Family of slain Texas soldier seek $35 million in damages


AUSTIN, Texas — The family of a Texas soldier who was sexually harassed and killed at a military base near Killeen in 2020 filed a lawsuit Friday seeking $35 million in damages from the U.S. government demanded.

The family of 20-year-old Vanessa Guillen is seeking compensation for sexual harassment, abuse, assault, rape, bestiality and wrongful death.

The young woman’s death sparked a social media movement with the hashtag #IAmVaessaGuillen.
AP/Carolyn Kaster

An investigation by military officials into the death of Guillen, who was killed by a comrade at the US Army base at Fort Hood, found that she was also the subject of sexual harassment and that leaders failed to take adequate action. The lawsuit details two instances where Guillen was molested during her time as a soldier and Guillen’s suicidal thoughts as a result of coping with the molestation, which she told her family she was not reported for fear of retaliation.

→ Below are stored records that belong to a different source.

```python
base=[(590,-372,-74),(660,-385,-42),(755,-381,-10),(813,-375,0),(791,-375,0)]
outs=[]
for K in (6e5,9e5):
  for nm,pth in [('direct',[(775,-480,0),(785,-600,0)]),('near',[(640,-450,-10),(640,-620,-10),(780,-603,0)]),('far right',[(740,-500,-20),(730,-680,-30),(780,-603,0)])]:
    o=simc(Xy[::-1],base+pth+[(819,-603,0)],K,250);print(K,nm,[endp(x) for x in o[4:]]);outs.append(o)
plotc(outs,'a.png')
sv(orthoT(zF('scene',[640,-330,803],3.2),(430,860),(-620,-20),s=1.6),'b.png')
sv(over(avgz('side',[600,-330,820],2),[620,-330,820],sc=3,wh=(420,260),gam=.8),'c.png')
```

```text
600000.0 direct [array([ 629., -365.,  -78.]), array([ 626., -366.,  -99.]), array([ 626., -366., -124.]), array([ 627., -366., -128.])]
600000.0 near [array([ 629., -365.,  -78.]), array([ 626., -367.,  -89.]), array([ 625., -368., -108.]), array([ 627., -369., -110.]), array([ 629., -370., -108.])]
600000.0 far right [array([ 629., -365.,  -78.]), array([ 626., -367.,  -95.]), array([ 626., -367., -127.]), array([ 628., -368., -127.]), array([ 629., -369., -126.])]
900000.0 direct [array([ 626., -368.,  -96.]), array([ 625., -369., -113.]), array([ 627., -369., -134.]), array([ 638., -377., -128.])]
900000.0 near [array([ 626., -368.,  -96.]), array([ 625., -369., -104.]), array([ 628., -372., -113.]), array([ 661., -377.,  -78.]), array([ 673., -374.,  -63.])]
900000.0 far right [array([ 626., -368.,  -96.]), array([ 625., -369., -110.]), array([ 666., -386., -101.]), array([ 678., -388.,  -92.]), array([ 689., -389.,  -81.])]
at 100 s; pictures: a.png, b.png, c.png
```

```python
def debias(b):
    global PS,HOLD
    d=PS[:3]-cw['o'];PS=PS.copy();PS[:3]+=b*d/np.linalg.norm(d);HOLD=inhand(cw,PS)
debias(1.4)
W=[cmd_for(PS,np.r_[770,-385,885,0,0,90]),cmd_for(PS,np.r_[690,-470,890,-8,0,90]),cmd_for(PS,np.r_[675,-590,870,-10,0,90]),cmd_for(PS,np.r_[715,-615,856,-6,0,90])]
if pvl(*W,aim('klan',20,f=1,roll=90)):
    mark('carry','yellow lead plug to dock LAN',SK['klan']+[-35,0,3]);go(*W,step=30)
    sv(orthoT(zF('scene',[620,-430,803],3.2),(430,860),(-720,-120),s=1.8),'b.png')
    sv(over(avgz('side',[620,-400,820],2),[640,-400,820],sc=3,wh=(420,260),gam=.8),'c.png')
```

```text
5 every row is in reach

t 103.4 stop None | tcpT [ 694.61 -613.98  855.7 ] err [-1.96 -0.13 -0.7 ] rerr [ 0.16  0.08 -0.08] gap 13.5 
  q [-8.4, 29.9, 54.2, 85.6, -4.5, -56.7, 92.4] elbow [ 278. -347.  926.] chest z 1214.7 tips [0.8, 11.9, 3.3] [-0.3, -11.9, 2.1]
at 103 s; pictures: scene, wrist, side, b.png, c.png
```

“This will be an opportunity for every victim to not only feel that they have a voice, but that they can have a chance to heal,” said Natalie Khawam, who filed the lawsuit on behalf of the Guillen family.

The lawsuit follows a Thursday decision by a three-member panel of the US Ninth Circuit Court of Appeals in San Francisco that an Army colonel could file a lawsuit against a former Air Force general alleging sexual assault. The court found that a law preventing soldiers from claiming damages for injuries sustained while on duty did not apply.

Guillen was reported missing in April 2020. Her remains were found in July when the soldier accused of killing Guillen died by suicide after a confrontation with officers. A civilian was charged with allegedly helping Robinson dispose of Guillen’s remains.

Guillen’s death and claims by her family that she was harassed and assaulted at the Texas base sparked a social media movement of former and active military personnel who shared their own experiences in the military using the hashtag #IAmVaessaGuillen. State and federal legislatures have since passed legislation honoring Guillen, stripping commanders of some powers and giving survivors more reporting opportunities.